I've been trying to use the formula:
x' = x*cos(t) - y*sin(t)
y' = x*sin(t) + y*cos(t)
where (x, y) are the original points,
(x', y') are the rotated coordinates,
and t is the angle measured in radians
from the x-axis. The rotation is
counter-clockwise as written.
-credits duffymo
I tried implementing the formula like this:
//GLfloat Ax = getLocalVertices()[BOTTOM_LEFT].x * cosf(DEG_TO_RAD( m_orientation )) - getLocalVertices()[BOTTOM_LEFT].y * sinf(DEG_TO_RAD( m_orientation ));
//GLfloat Ay = getLocalVertices()[BOTTOM_LEFT].x * sinf(DEG_TO_RAD( m_orientation )) + getLocalVertices()[BOTTOM_LEFT].y * cosf(DEG_TO_RAD( m_orientation ));
//Vector3D BL = Vector3D(Ax,Ay,0);
I create a vector to the translated point, store it in the rectangles world_vertice member variable. That's fine. However, in my main draw loop, I draw a line from (0,0,0) to the vector BL, and it seems as if the line is going in a circle from the point on the rectangle (the rectangles bottom left corner) around the origin of the world coordinates.
Basically, as m_orientation gets bigger it draws a huge circle around the (0,0,0) world coordinate system origin. edit: when m_orientation = 360, it gets set back to 0.

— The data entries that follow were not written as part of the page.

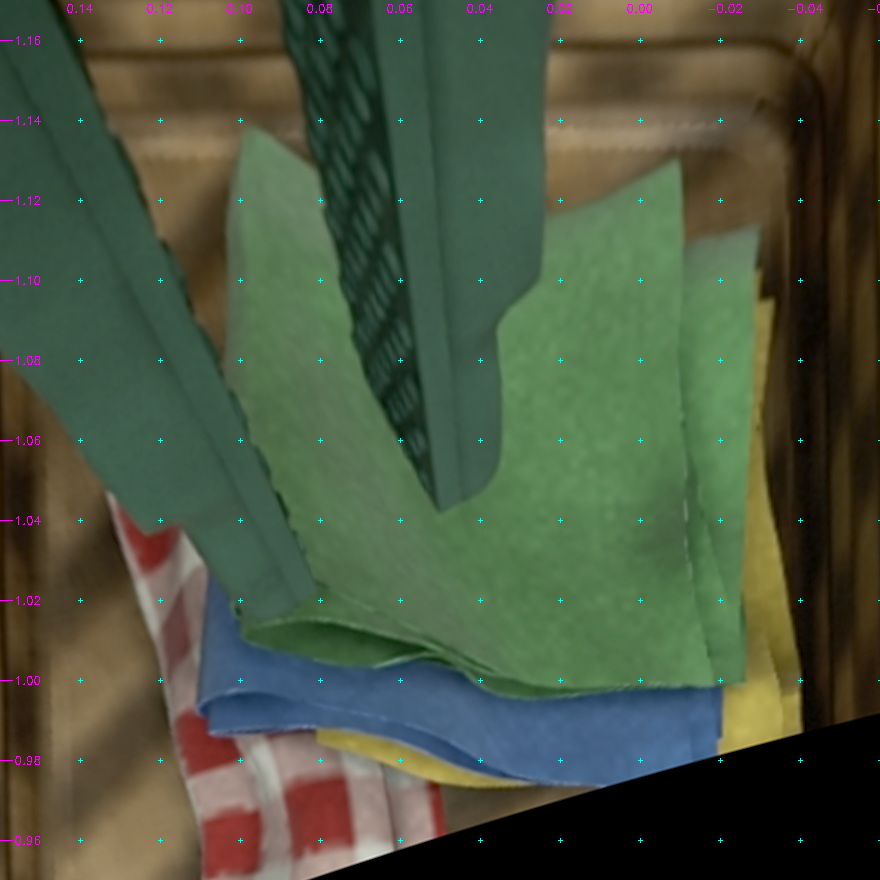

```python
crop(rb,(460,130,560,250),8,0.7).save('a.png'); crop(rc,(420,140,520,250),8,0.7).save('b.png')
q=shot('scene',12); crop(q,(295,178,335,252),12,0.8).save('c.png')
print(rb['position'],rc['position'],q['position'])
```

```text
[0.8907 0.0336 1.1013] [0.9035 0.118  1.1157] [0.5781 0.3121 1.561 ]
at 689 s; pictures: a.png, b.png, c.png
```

I feel like I am doing this part wrong:
and t is the angle measured in radians
from the x-axis.
Possibly I am not supposed to use m_orientation (the rectangles rotation angle) in this formula?
Thanks!
edit: the reason I am doing this is for collision detection. I need to know where the coordinates of the rectangles (soon to be rigid bodies) lie in the world coordinate place for collision detection.
What you do is rotation [ special linear transformation] of a vector with angle Q on 2d.It keeps vector length and change its direction around the origin.

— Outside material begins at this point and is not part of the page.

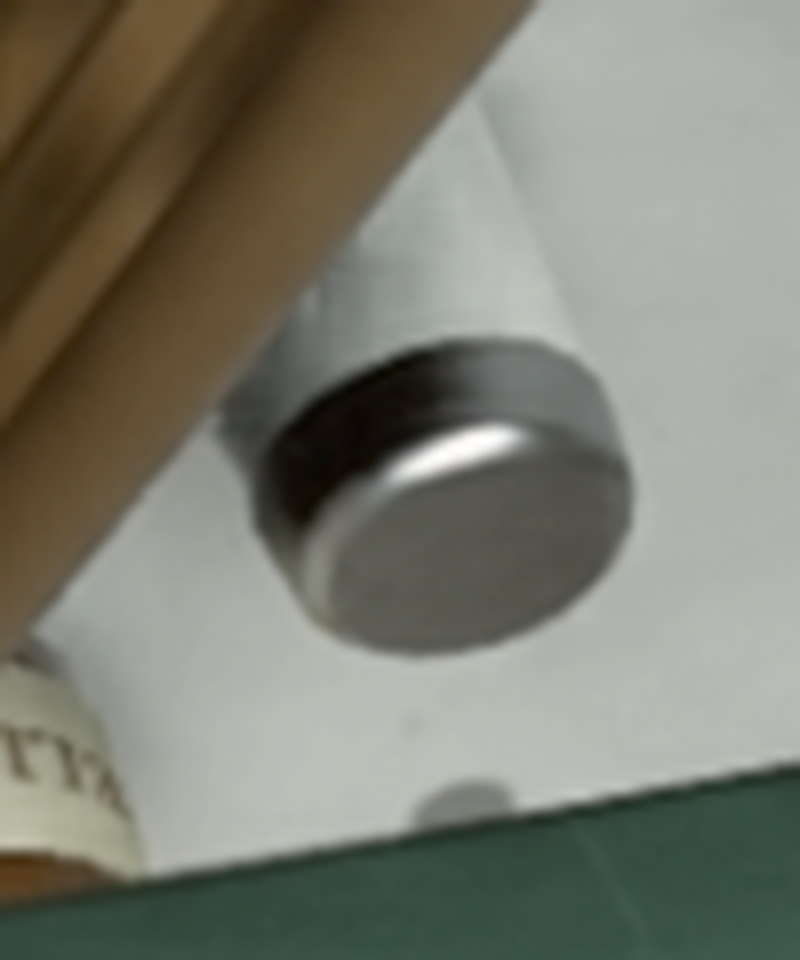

[linear transformation : additive L(m + n) = L(m) + L(n) where {m, n} € vector , homogeneous L(k.m) = k.L(m) where m € vector and k € scalar ] So:
You divide your vector into two pieces. Like m[1, 0] + n[0, 1] = your vector.
Then as you see in the image, rotation is made on these two pieces, after that your vector take
the form:
m[cosQ, sinQ] + n[-sinQ, cosQ] = [mcosQ - nsinQ, msinQ + ncosQ]
you can also look at Wiki Rotation
If you try to obtain eye coordinates corresponding to your object coordinates, you should multiply your object coordinates by model-view matrix in opengl.
For M => model view matrix and transpose of [x y z w] is your object coordinates you do:
M[x y z w]T = Eye Coordinate of [x y z w]T
This seems to be overcomplicating things somewhat: typically you would store an object's world position and orientation separately from its set of own local coordinates. Rotating the object is done in model space and therefore the position is unchanged. The world position of each coordinate is the same whether you do a rotation or not - add the world position to the local position to translate the local coordinates to world space.
Any rotation occurs around a specific origin, and the typical sin/cos formula presumes (0,0) is your origin. If the coordinate system in use doesn't currently have (0,0) as the origin, you must translate it to one that does, perform the rotation, then transform back. Usually model space is defined so that (0,0) is the origin for the model, making this step trivial.